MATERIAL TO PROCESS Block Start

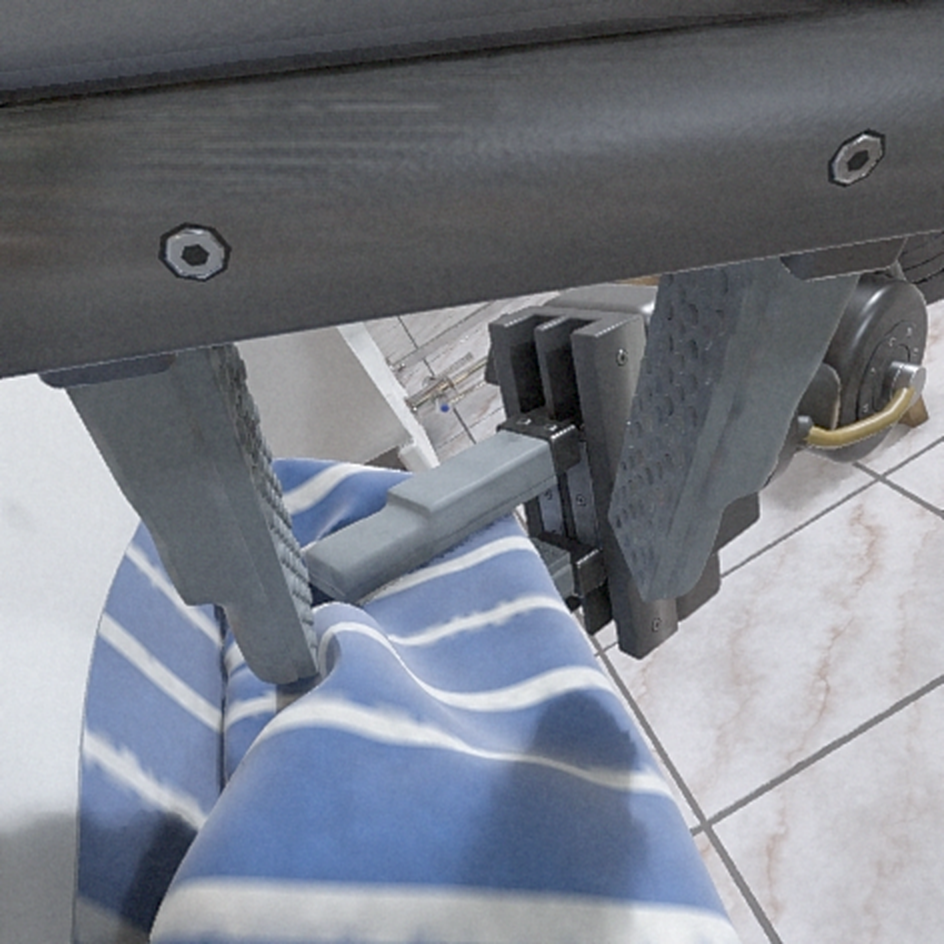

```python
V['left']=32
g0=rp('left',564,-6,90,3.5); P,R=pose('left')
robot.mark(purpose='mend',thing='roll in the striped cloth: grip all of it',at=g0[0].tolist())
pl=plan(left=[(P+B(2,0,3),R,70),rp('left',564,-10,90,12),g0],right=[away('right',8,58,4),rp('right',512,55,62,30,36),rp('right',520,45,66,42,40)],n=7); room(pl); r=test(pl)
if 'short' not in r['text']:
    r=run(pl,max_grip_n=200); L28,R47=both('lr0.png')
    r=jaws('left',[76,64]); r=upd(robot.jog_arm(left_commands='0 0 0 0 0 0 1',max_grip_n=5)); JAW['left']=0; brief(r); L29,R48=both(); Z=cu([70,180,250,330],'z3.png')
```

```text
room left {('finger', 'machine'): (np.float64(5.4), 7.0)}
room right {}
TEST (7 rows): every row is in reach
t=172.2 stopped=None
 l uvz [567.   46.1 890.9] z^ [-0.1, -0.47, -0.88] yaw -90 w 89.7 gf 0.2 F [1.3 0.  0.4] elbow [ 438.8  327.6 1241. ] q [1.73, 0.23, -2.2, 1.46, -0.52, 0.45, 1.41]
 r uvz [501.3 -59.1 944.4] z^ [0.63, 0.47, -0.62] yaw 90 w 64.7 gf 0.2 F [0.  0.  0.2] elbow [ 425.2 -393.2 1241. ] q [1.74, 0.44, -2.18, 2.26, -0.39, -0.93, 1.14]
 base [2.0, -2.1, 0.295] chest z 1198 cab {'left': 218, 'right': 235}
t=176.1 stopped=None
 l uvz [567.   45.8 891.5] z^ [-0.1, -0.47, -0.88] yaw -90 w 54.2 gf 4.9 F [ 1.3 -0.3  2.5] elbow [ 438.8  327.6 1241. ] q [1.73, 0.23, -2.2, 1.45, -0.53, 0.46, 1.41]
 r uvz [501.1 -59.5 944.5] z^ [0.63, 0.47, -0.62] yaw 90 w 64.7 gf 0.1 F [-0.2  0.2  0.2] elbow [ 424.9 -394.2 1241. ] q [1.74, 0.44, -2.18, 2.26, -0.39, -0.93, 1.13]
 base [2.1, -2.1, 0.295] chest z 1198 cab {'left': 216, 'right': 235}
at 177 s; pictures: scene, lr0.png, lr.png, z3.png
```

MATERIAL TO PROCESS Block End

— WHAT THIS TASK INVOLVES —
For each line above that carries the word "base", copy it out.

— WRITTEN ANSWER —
 base [2.0, -2.1, 0.295] chest z 1198 cab {'left': 218, 'right': 235}
 base [2.1, -2.1, 0.295] chest z 1198 cab {'left': 216, 'right': 235}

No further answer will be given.